Cette approche pourrait améliorer le confort des patients tout en simplifiant l’organisation des soins dans les hôpitaux. Pour les équipes médicales, cela représente également une solution potentiellement plus souple que certaines thérapies nécessitant des séances prolongées de perfusion.

Les chercheurs soulignent également que les effets secondaires observés jusqu’à présent ont été majoritairement légers à modérés. Moins de 10 % des participants ont dû interrompre leur traitement en raison d’effets indésirables, un résultat jugé encourageant pour ce type de thérapie innovante.

Comment fonctionne l’amivantamab ?

L’amivantamab agit en ciblant simultanément plusieurs mécanismes utilisés par les cellules cancéreuses pour se développer et résister aux traitements.
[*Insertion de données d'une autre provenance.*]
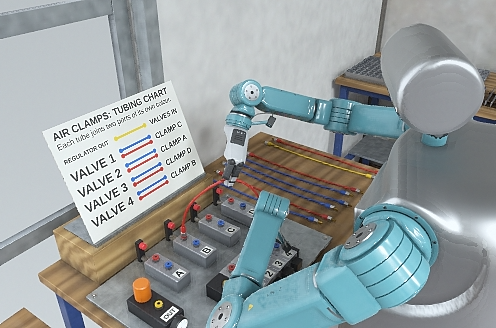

Il bloque notamment deux protéines, connues sous les noms d’EGFR et de MET, fréquemment impliquées dans la croissance tumorale.

En parallèle, le médicament semble renforcer l’action du système immunitaire en facilitant l’identification et la destruction des cellules cancéreuses par l’organisme. Cette double action explique l’intérêt que suscite actuellement ce traitement auprès de nombreux spécialistes.

Les recherches ne se limitent d’ailleurs pas aux cancers de la tête et du cou. Des études sont déjà en cours pour évaluer son potentiel dans certaines formes de cancer du poumon, mais aussi dans des tumeurs du cerveau, de l’estomac, du côlon et du rectum.

Un enjeu majeur de santé publique au Portugal

Chaque année, entre 2500 et 3000 nouveaux cas de cancers de la tête et du cou sont diagnostiqués au Portugal. Selon les données relayées par les médias portugais, plus de la moitié des patients découvrent leur maladie à un stade avancé, lorsque les options thérapeutiques sont plus limitées.

Dans ce contexte, l’arrivée d’un nouvel essai clinique constitue une avancée importante pour la recherche médicale portugaise. Même si l’amivantamab doit encore franchir plusieurs étapes avant une éventuelle généralisation, les résultats obtenus jusqu’à présent offrent un nouvel espoir pour les patients confrontés à des formes particulièrement complexes de la maladie.